June 29, 2016 4:38 P.M. (Updated: June 29, 2016 9:41 P.M.)
BETHLEHEM (Ma’an) -- Israeli authorities demolished the Bedouin village of al-Araqib on Wednesday for the second time during the Muslim holy month of Ramadan, and 100th time total, locals told Ma'an.

“The Israeli authorities have left us homeless after they demolished the village for 100th time," local activist Aziz Sayyah al-Tuhri said.

"Imagine that you eat sahour at 4 a.m in your house," he continued, referring to the meal Muslims who fast during Ramadan eat before dawn, "and shortly after that the house is demolished?”

“The authorities do not care about Ramadan or other times as they practice this police of displacement and uprooting, as the only language they understand is that of power and criminality," al-Tuhri said. "They want us to reach desperation and leave our land willingly.”

Fellow activist Salim al-Arakib described the demolition as "tyrannical," saying that the "criminal policy seeks to uproot us and displace us, but this policy will only make us more determined and more adamant to stay firm in the land of our fathers and grandfathers.”

Al-Araqib is one of 35 villages in the Negev desert in southern Israel that the Israeli government has deemed as “unrecognized.” According to the Association for Civil Rights in Israel (ACRI), more than half of the approximately 160,000 Negev Bedouins reside in unrecognized villages.

The term, which applies to many Bedouin villages throughout Israel, means that Israel is allowed to refuse residents access to the national water and electricity grids, health and educational services, and basic infrastructure.
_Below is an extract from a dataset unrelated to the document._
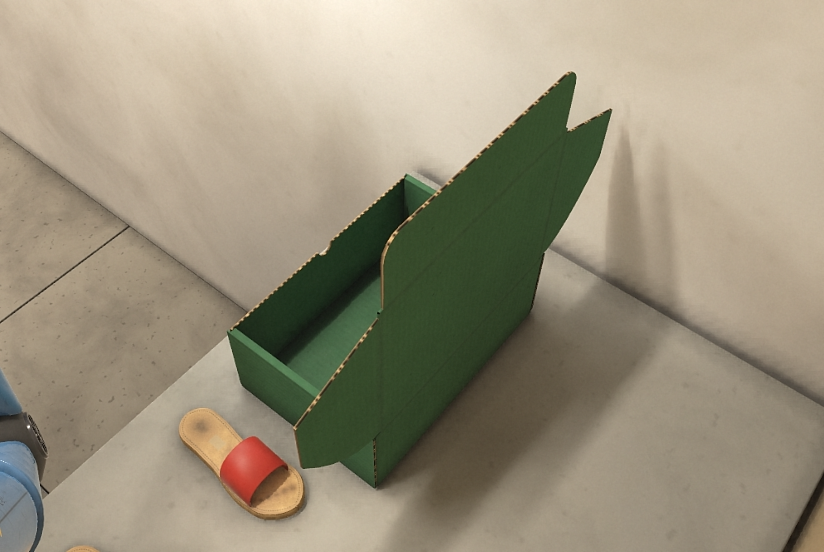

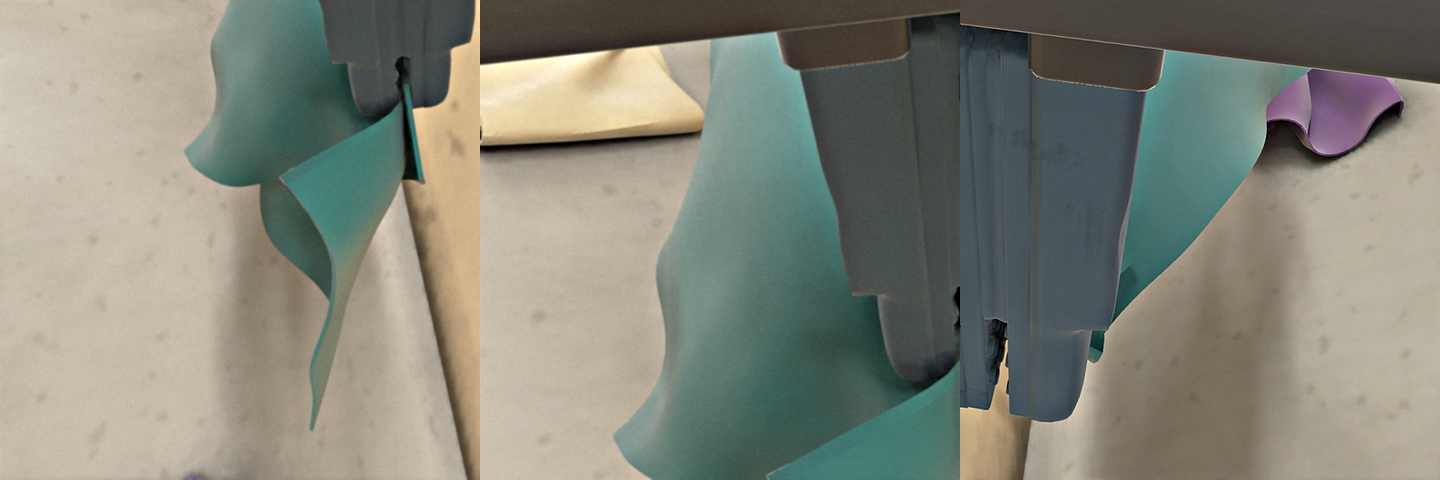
The first demolition of al-Araqib took place almost exactly six years ago on June 27, 2010, and has been demolished 99 more times as of Wednesday.
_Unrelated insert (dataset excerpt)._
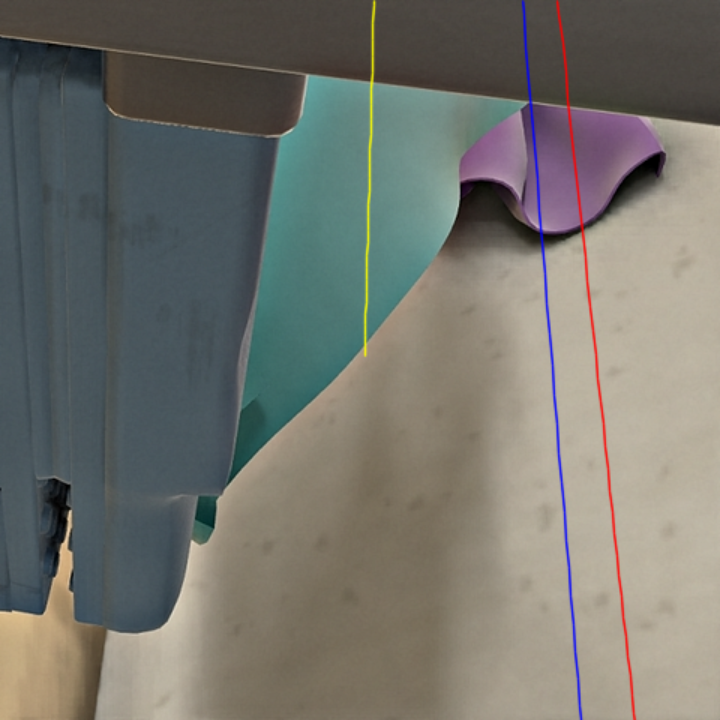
Though Bedouins are considered citizens of Israel, the government has done nothing to ensure equal rights for residents of these villages, who have faced relentless efforts by the Israeli Land Authority to expel them from their lands in order to make room for Jewish Israeli homes.

As a result, most of al-Araqib’s residents have left over the years to neighboring towns.

The tactics used by the Israeli government against Bedouin citizens are virtually identical to the policies used in Area C -- areas under full Israeli civilian and security control according to the Oslo Accords -- of the occupied West Bank, where Palestinians lack basic services and are subject to repeated house demolitions for lacking proper permits, which Israel rarely grants.

As in 2015, the vast majority of demolitions in the West Bank took place in small Bedouin communities in Area C.

According to the Israeli Committee Against House Demolitions, more than 48,480 Palestinian homes and structures were demolished by Israel since 1967.